Priority for physics
As you’ll all know by now, the LHC will restart in September. I’m well aware that we are all used to hearing dates for the LHC start-up announced at the beginning of the year and then slipping as the year goes on, and although we can never rule out further changes in the schedule, we have good reasons to be optimistic. This time, we assembled all the experts from the LHC and the experiments at the Chamonix workshop to discuss every detail. And at Chamonix, we had much more information at our disposal than we have had in the past, so we can be more confident than ever before that we’re working to a realistic schedule that everybody can buy in to.
Since the incident on 19 September, we have learned our lessons. We understand the LHC’s magnets much better now, and we know what needs to be done to operate the LHC safely and reliably through its first physics run. People have asked me how we settled on September for the first beam – why not sooner, or later? The answer is simple. There are two things on the critical path that prevent us from starting any earlier: we need to have the new quench protection system fully installed and tested before we put beam in the machine again, and the whole machine including Sector 3-4 needs to be cold. Those two things will not happen before September. Why not later, installing all the new pressure relief valves around the whole ring? Because we’re confident that we can run safely at 5 TeV per beam with the measures that we’re putting into place now. Furthermore, running at 5 TeV will allow us to learn more about the LHC, and help us to refine the consolidation steps to be taken for the next shutdown period.

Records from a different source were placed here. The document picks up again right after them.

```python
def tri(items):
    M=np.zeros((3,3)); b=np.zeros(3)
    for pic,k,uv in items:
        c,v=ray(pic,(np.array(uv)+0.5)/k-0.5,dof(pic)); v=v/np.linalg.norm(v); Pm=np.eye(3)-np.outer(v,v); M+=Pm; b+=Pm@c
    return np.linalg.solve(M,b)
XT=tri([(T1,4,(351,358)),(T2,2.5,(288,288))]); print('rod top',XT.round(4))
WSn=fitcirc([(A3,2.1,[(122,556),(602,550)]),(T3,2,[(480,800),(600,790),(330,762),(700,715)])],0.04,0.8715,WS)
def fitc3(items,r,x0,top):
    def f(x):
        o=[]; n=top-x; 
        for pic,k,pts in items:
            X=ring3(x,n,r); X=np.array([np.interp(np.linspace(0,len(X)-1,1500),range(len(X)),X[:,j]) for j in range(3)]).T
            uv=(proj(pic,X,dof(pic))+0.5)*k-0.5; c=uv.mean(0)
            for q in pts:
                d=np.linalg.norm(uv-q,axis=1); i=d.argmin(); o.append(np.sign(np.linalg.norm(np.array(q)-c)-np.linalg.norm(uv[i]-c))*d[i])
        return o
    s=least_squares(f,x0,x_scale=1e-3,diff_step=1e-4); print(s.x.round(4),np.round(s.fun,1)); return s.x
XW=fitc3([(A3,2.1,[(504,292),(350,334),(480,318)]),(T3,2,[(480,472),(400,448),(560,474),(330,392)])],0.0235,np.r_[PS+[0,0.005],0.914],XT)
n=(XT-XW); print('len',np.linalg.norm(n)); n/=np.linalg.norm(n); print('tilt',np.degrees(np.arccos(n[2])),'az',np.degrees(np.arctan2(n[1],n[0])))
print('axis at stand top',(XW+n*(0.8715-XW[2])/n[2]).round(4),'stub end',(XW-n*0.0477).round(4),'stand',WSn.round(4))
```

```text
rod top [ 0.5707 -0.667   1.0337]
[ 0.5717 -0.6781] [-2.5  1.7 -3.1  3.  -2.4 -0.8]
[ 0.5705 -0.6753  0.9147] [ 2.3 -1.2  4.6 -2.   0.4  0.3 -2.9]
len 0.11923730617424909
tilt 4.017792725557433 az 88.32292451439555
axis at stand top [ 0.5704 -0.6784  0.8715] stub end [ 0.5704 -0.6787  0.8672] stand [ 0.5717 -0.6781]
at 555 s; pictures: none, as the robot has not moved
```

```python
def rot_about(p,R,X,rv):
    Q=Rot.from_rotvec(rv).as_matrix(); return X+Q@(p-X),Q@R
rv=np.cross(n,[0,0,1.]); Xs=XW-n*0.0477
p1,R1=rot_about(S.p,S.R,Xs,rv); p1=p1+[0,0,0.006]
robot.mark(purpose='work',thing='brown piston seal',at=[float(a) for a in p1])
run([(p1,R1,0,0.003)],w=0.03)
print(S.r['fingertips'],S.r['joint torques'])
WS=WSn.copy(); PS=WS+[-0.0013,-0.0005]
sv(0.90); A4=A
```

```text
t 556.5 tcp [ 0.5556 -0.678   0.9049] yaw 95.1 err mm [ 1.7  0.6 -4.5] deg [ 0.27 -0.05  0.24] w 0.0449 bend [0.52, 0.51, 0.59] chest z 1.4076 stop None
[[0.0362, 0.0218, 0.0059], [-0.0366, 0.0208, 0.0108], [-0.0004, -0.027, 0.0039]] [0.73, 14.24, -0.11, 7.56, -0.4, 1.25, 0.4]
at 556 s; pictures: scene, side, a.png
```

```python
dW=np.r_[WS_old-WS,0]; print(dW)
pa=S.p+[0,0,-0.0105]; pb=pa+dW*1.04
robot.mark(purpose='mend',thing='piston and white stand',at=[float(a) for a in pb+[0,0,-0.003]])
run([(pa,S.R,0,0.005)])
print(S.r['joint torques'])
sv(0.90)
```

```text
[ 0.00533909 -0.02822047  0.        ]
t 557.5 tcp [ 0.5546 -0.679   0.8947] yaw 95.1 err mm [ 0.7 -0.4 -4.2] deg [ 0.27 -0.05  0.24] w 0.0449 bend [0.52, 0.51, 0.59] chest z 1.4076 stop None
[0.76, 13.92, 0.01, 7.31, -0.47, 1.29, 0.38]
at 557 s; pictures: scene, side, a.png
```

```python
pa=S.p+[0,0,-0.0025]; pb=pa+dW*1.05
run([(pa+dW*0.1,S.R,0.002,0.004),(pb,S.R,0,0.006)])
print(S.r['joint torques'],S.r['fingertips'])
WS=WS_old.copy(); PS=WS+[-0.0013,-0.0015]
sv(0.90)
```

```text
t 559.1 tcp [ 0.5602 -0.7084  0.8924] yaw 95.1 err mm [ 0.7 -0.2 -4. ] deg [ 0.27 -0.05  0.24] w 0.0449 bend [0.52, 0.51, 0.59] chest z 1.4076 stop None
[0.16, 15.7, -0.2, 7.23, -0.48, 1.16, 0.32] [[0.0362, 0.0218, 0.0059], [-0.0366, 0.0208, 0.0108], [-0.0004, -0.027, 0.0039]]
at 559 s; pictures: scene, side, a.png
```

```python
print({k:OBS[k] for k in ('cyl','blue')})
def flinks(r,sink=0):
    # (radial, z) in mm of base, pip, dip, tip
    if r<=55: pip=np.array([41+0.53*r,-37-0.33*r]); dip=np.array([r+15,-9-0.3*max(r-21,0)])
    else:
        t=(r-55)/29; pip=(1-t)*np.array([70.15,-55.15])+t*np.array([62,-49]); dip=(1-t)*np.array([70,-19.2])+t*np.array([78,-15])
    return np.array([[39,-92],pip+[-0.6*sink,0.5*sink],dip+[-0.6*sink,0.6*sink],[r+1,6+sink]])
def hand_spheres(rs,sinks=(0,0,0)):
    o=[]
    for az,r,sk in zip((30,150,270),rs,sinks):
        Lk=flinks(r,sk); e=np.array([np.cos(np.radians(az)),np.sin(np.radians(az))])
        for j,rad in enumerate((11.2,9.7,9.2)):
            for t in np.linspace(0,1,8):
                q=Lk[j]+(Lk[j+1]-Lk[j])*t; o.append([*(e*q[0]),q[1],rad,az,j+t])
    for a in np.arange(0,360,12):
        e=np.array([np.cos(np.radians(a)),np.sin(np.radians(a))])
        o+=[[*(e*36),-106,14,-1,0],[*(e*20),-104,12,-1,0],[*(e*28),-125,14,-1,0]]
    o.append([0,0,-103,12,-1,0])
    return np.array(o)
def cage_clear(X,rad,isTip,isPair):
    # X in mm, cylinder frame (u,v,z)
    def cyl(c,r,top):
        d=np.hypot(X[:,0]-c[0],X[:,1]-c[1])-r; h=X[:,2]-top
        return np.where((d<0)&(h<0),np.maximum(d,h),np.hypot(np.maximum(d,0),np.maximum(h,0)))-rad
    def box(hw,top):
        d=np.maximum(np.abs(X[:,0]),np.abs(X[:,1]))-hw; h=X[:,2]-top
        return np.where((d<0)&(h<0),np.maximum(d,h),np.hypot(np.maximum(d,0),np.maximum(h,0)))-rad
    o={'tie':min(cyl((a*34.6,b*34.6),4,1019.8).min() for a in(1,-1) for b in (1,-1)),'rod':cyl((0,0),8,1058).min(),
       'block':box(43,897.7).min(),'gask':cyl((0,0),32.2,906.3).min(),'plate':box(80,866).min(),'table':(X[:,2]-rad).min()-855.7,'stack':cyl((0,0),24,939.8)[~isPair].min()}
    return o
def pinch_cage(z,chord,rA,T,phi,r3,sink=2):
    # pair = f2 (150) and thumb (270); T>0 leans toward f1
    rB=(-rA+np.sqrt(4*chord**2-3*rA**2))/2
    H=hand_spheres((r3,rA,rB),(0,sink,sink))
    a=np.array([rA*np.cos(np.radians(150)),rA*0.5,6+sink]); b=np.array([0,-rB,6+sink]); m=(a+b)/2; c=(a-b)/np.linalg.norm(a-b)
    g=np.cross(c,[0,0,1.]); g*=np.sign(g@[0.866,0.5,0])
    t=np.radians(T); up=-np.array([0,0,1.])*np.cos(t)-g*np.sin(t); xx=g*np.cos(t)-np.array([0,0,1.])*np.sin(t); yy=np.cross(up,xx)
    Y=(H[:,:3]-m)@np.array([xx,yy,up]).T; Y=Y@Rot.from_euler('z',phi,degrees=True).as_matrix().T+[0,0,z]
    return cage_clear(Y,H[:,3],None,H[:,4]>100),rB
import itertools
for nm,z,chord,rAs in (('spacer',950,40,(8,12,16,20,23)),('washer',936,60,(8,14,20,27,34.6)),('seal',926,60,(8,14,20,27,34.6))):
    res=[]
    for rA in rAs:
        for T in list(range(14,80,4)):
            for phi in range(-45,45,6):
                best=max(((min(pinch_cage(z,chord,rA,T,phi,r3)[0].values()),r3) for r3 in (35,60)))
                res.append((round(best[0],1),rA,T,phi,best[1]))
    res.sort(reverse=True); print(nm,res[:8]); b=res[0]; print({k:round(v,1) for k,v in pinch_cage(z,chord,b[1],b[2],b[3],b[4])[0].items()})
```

Another question I’ve been asked is whether the 200 inverse picobarn target for integrated luminosity – a measure of the amount of data we’ll collect in the LHC’s first run - is sufficient for useful analyses to be made. The answer is a resounding yes. The cross-section for physics such as Higgs particle production is much higher at 5 TeV per beam than at lower energies, meaning that if there’s useful physics there, we’ll start to see signals in the LHC’s first run.